Tu nous a appris un jour que l’être humain c’est « l’acteur de ce drame étrange et passionnant qu’est la construction du socialisme, dans sa double existence d’être unique et membre de la communauté ». Et celui-ci n’est pas un produit fini. Les défauts du passé sont transférés au présent dans la conscience individuelle et nous devons entreprendre un travail continu pour les éradiquer. Peut-être n’avons-nous pas insisté avec assez de vigueur sur les valeurs morales, les émulations subjectives, les aspirations spirituelles. Avec ton sens critique, tu as pris soin de nous avertir que « le socialisme est jeune et donc a des erreurs. Les révolutionnaires manquent souvent de connaissance et d’audace intellectuelle, ce qui est nécessaire pour faire face à la tâche de développer l’homme nouveau par des méthodes autres que les conventionnelles, des méthodes classiques qui souffrent de l’influence de la société qui les a créés ».
Malgré tant de défaites et d’erreurs, nous avons eu d’importantes conquêtes au cours des quarante dernières années. Les mouvements populaires ont éclaté dans tout le continent. Aujourd’hui, dans de nombreux pays, les paysans, les femmes, les travailleurs, les Indiens et les Noirs sont mieux organisés. Une partie importante des Chrétiens a opté pour les pauvres et ont engendré la théologie de la libération. Nous avons tiré des leçons considérables des guérillas urbaines des années 1960 ; de la brève gestion populaire de Salvador Allende ; du gouvernement démocratique de Maurice Bishop, à Grenade, massacré par les troupes des États-Unis ; de la montée et de la chute de la révolution sandiniste ; de la lutte du peuple à El Salvador. Au Mexique, les Zapatistes du Chiapas ont mis à nu la politique néolibérale et le printemps démocratique se répand en Amérique latine, les électeurs répudient les anciennes oligarchies et élisent ceux qui sont à leur image et ressemblance : Lula, Chavez, Morales, Correa, Ortega, etc.
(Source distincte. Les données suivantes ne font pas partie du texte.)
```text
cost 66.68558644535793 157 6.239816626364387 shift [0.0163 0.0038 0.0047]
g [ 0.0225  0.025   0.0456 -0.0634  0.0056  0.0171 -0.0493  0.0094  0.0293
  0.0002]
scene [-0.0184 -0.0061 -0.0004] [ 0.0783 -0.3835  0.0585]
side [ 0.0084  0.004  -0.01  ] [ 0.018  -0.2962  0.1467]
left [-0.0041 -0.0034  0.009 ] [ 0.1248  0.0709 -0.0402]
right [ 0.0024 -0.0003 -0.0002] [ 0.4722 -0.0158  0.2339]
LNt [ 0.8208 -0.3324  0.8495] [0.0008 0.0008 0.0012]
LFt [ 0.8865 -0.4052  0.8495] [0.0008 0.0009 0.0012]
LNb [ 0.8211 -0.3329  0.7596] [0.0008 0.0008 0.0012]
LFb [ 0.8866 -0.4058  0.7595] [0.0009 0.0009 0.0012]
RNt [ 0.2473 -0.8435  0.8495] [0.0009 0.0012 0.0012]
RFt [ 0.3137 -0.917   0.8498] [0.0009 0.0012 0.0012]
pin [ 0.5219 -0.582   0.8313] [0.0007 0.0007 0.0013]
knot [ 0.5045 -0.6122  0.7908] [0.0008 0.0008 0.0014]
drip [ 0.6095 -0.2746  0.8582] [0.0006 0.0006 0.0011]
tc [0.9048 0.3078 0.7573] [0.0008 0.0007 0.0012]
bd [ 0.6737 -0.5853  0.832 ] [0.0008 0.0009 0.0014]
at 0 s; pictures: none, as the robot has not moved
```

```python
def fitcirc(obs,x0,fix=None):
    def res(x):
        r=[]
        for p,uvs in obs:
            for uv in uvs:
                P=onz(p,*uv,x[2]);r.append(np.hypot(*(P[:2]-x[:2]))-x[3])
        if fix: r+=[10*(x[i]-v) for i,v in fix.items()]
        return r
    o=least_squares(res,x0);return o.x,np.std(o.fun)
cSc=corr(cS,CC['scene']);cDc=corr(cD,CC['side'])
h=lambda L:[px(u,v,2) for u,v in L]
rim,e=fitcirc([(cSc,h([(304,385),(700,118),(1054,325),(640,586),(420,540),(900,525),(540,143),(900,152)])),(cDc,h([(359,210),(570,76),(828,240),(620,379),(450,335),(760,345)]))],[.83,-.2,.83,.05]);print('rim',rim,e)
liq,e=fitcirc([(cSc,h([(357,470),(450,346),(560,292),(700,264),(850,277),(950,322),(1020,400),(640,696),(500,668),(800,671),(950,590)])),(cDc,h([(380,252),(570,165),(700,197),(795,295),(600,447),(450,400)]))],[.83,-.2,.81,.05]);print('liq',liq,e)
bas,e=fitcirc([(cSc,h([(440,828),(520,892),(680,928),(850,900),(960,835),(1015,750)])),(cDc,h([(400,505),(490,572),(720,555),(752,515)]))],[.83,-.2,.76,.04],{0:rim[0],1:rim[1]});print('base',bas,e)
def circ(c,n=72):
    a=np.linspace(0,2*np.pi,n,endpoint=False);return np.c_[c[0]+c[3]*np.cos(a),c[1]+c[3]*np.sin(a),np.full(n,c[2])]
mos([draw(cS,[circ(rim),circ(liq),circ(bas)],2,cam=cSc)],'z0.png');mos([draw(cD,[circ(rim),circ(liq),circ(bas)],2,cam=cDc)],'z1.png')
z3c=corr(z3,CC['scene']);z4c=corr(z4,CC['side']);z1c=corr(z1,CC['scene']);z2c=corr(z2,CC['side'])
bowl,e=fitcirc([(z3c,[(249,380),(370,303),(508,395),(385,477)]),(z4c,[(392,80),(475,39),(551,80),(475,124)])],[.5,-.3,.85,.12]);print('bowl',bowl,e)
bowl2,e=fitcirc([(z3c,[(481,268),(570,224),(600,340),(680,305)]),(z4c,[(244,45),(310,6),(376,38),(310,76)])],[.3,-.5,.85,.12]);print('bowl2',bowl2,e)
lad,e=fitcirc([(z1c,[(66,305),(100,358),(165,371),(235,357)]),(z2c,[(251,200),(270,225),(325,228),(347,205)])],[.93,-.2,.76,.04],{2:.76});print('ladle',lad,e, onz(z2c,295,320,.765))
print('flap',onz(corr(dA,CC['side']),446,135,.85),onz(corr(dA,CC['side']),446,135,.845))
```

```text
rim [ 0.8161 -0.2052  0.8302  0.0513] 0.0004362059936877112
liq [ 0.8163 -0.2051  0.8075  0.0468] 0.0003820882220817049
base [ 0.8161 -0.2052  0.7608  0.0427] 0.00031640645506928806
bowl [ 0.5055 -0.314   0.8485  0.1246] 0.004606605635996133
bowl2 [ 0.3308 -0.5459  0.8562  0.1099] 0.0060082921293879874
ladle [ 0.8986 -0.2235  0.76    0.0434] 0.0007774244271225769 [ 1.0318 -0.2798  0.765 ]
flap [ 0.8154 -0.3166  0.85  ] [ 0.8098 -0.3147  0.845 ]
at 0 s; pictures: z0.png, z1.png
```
Il reste encore beaucoup à faire, mon chère Ché, mais nous considérons ton héritage des plus importants : l’esprit internationaliste et la révolution cubaine. Les deux sont présentés aujourd’hui sous la forme d’un symbole unique. Sous le commandement de Fidel, la révolution cubaine résiste au blocus impérialiste, à la chute de l’Union soviétique, au manque de pétrole, aux médias qui la diabolisent. Cuba résiste avec toute sa richesse d’amour et d’humour, de salsa et de merengue, de défense de la patrie et de valorisation de la vie. Attentive à ta voix, elle a déclenché un processus de rectification, conscient des erreurs commises et déjà engagées, malgré les difficultés actuelles, pour réaliser le rêve d’une société où la liberté de l’un est la condition de la justice de l’autre.
Où que tu sois, Ché, bénis nous, nous tous qui partageons tes idéaux et tes espoirs. Bénis aussi ceux qui se sont fatigués, se sont embourgeoisés, ou ont fait de la lutte une profession pour leur propre bénéfice. Bénis ceux qui ont honte de se confesser de gauche ou de se déclarer socialistes. Bénis les dirigeants politiques qui, une fois sortis de leur bureau, n’ont jamais visité une favela ou soutenu une mobilisation. Bénis les femmes qui, à la maison, ont découvert que leurs compagnons étaient le contraire de ce qu’ils prétendaient être à l’extérieur, et aussi les hommes qui luttent pour surmonter le machisme qui les domine. Bénis tous ceux qui, face à une telle misère qui détruit des vies humaines, savent que nous n’avons pas d’autre vocation que de convertir les cœurs et les esprits, pour révolutionner les sociétés et les continents. Surtout bénis nous afin que tous les jours nous soyons motivés par de grands sentiments d’amour, afin que nous puissions récolter les fruits de l’homme nouveau et de la femme nouvelle.